Estos días de
enfermedad, en que no he podido hacer mucho más que reposar y darle tiempo a mi
cuerpo para que se recupere, he podido pensar y poner atención a algunas cosas
que quieren salir.
Me di cuenta de
que en algún lugar tenía instalada la idea de que soy súper fome, por lo que
tengo que hacer esfuerzos para ser empática, poner atención, responder cosas
amables, etc. Esta es una creencia en
relación a mi vínculo con todo el mundo.
Siento que en un nivel inconsciente siempre tengo que estar tramando
cómo establecer una relación, porque si no lo intencionara mis redes se restringirían
a un par de personas. En ese marco, la
idea o la concreción de una pareja siempre pasa por un intento de agradar al
otro, de ser amable, atenta a sus necesidades, anticipadora, incluso, de lo que
el otro quiere.
Muchos pensarán
que soy bastante ineficaz puesto que a pesar del esfuerzo sigo siendo súper
parca y pesá. Créanme que me cuesta, que
de verdad me esfuerzo. No lo noto en el
momento, me sale no más, pero implica un desgaste y un cansancio que veo luego
de las situaciones de encuentro con los demás.
Un caso especial
es el desarrollo de trabajo de campo cualitativo. Hacer entrevistas me agota, requiero de mucho
esfuerzo para mostrar una actitud de escucha hacia el otro de modo que sólo
conduciéndolo me pueda contar aquello que yo quiero saber. Funciona, pero es agotador.
Hoy día pienso en
que igual es valorable el esfuerzo, podría no hacerlo y ya. Pero lo intento, no tengo drama con eso.
Lo que sí me
complica es la creencia que está a la base de toda esta performance, la
creencia de que soy fome, que no podría agradar a nadie de manera natural sólo
comportándome como lo haría si estuviera sola.

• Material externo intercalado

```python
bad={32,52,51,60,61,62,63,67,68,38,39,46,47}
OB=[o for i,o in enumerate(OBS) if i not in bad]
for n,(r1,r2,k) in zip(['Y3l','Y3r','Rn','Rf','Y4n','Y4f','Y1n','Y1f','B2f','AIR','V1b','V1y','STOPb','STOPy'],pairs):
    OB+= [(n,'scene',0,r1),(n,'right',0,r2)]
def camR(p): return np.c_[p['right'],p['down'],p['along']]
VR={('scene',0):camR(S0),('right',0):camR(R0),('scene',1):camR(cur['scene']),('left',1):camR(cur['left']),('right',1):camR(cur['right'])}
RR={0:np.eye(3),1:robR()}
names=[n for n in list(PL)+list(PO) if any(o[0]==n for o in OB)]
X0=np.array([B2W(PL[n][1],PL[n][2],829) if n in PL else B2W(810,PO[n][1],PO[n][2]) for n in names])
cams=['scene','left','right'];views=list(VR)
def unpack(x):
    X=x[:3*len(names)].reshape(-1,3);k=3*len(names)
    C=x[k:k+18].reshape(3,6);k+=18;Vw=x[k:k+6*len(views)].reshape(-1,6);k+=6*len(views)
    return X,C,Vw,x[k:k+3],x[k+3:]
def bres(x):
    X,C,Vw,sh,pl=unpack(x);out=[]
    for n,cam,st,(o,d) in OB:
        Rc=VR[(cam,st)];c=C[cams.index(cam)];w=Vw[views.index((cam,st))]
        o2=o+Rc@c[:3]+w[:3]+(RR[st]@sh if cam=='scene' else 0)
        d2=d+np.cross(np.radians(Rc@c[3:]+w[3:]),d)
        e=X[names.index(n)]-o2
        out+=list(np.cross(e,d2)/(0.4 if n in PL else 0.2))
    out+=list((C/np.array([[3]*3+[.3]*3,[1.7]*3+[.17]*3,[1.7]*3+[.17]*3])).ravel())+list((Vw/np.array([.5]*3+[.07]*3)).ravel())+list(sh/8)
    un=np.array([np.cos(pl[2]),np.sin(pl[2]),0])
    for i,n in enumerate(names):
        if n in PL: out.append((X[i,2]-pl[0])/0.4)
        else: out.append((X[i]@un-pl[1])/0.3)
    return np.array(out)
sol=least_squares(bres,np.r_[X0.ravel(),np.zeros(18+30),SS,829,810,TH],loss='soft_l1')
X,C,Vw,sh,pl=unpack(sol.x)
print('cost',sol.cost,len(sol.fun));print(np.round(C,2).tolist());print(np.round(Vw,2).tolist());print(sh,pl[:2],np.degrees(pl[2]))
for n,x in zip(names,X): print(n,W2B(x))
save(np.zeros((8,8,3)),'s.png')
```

En ese sentido, siempre he creído que tengo que hacer un esfuerzo
especial en agradar a mis parejas, porque, si no fuera así, ¿qué razón tendrían
para estar conmigo?
Reviso el
discurso en mi cabeza y me doy cuenta de lo dañino que es. No sé cómo lo construí, debe ser por los años
que pasé obligada a no moverme mucho, a pasar piola, lo mas piola posible,
porque si me notaba, molestaba.
Seguro ha sido
eso, y a pesar del tiempo que ha pasado y el despliegue de mi propio ser que se
ha ido desarrollando sigo creyendo que soy fome y molesta, y que por tanto debo
hacer enormes esfuerzos para resultar agradable.
Hoy ya no quiero
más esa creencia, no puedo ser tan pior.
Quiero empezar a pensar que alguien si puede querer estar cerca mío sólo
por ser como soy. Cuídense, vamos a ver qué resulta.